Magazine article Marketing

Death of a Maverick Highlights How Dull Television Has Become

Magazine article Marketing

Death of a Maverick Highlights How Dull Television Has Become

Article excerpt

They held the funeral service on Tuesday for Bruce Gyngell, the legendary managing director of TV-am, the commercial station that once had to sell its advertising for [pound]250 per minute but became one of the world's most profitable broadcasters.

The extensive obituaries have noted all the main points -- the pink shirts and the trampoline in the office, the management service that transformed industrial relations and the loss of franchise. Then there was the moment at an awards ceremony when Bruce suddenly pulled out, and read, an emotional letter from Margaret Thatcher that came close to an apology.

Before finally letting him go, a few more words should be said about Gyngell, whose personal eccentricities sometimes obscured the evidence of a sharp TV brain. His [pound]14m a year bid for the commercial breakfast franchise, plus a 15% tax on advertising revenue, was based on the TV-am business plan.

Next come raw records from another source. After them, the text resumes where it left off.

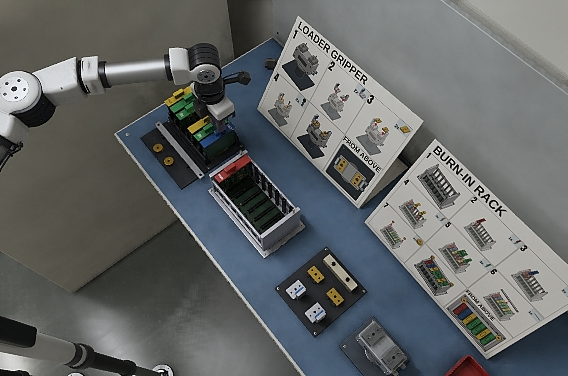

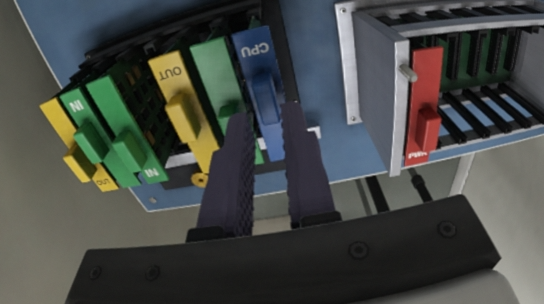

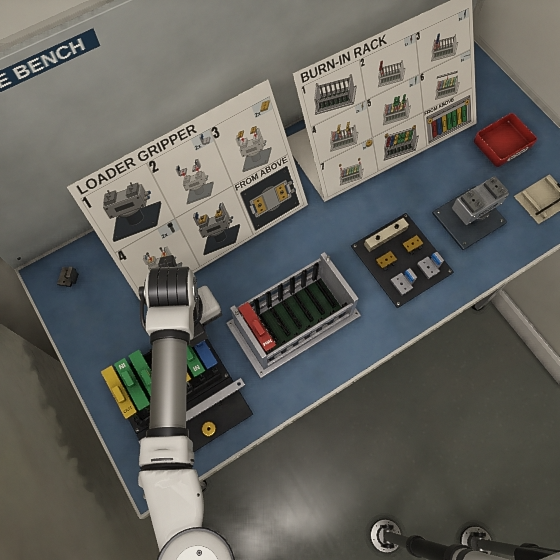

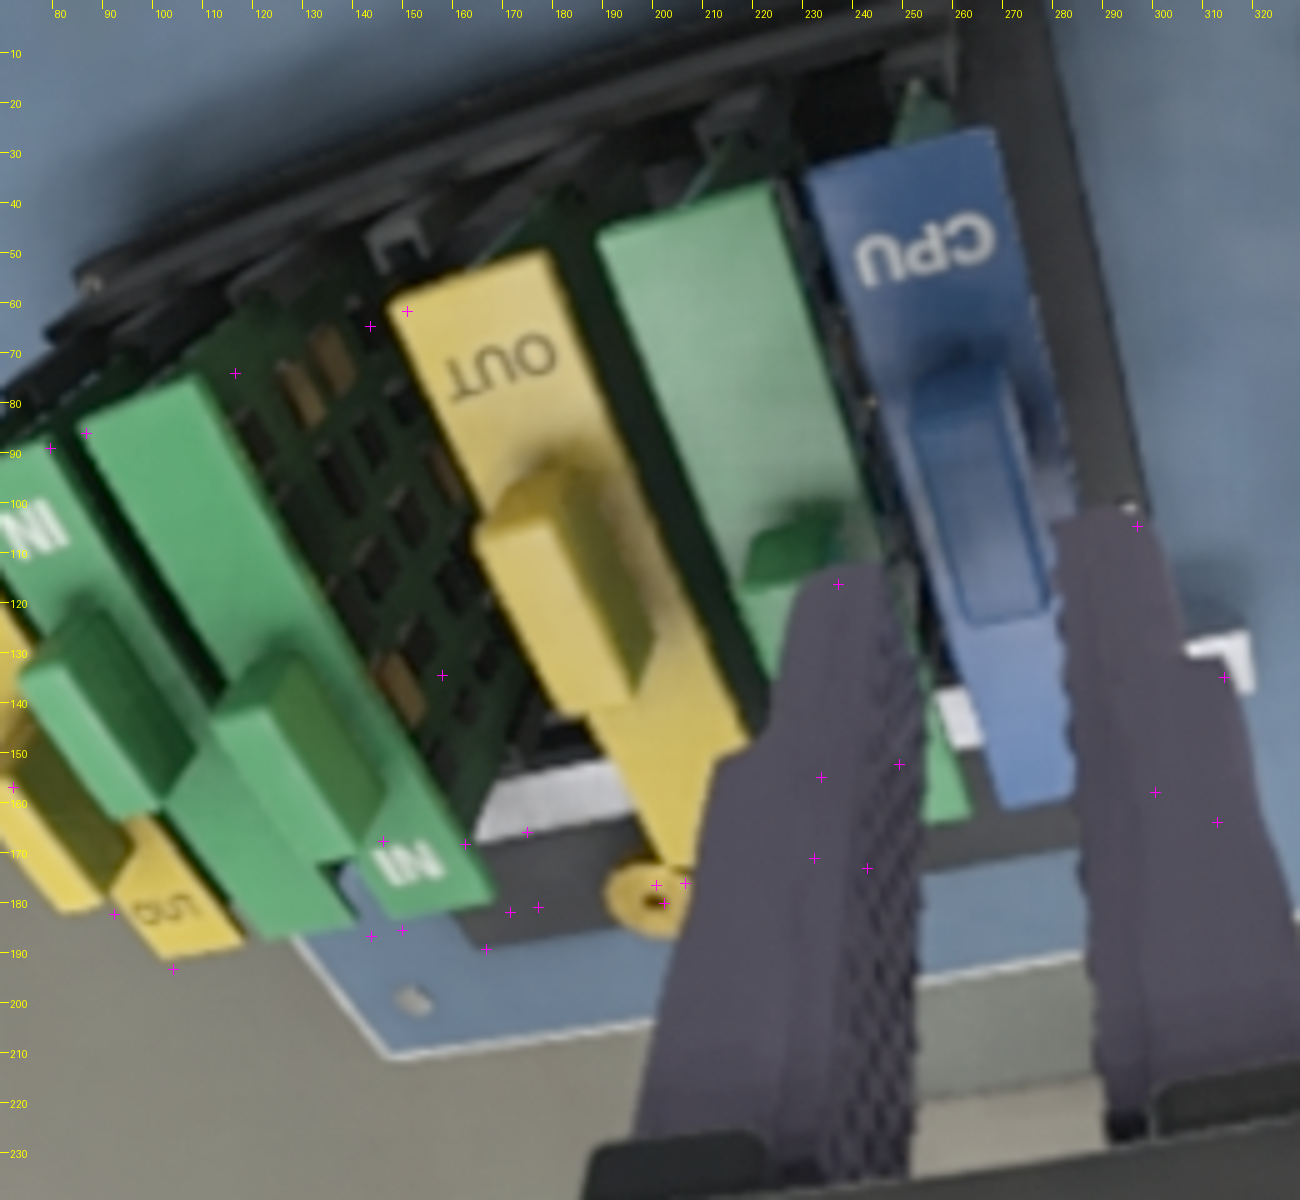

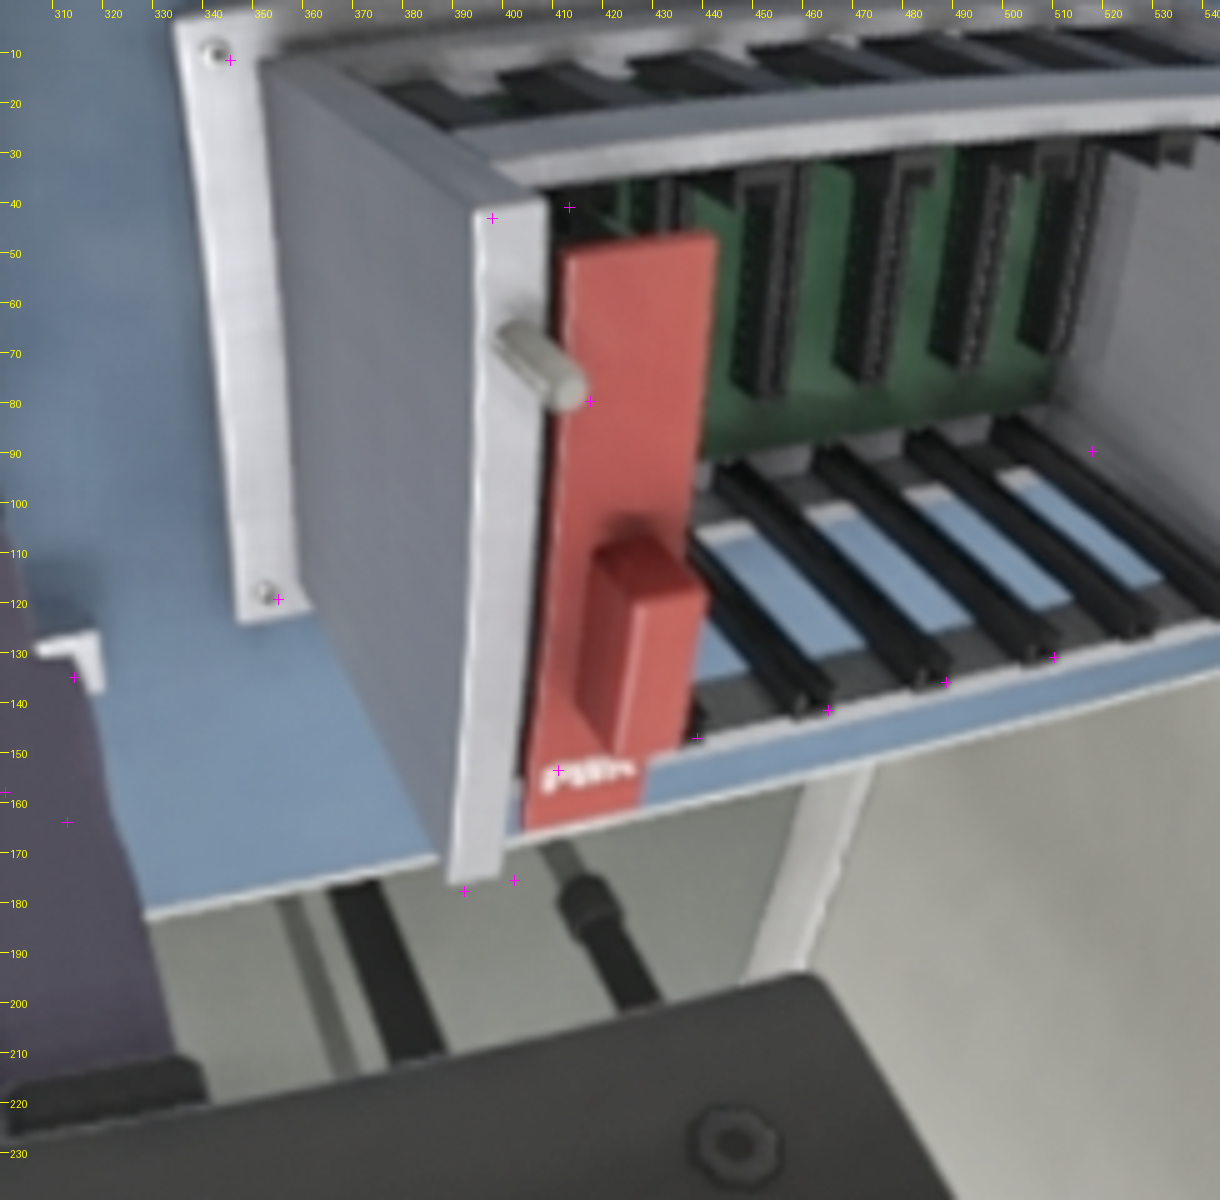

It may have been a touch conservative, but it was a lot closer to reality than the [pound]34.6m bid which won the franchise for GMTV.

Gyngell was not bitter about losing but took a little quiet pleasure in being proved right when GMTV turned out to be a profitless company until the Independent Television Commission revalued the franchise.

He was also one of the early supporters of the view that News at Ten should be moved if ITV was going to survive in an increasingly competitive age. A former regulator in Australia, he was convinced that less regulation was almost always a good idea. …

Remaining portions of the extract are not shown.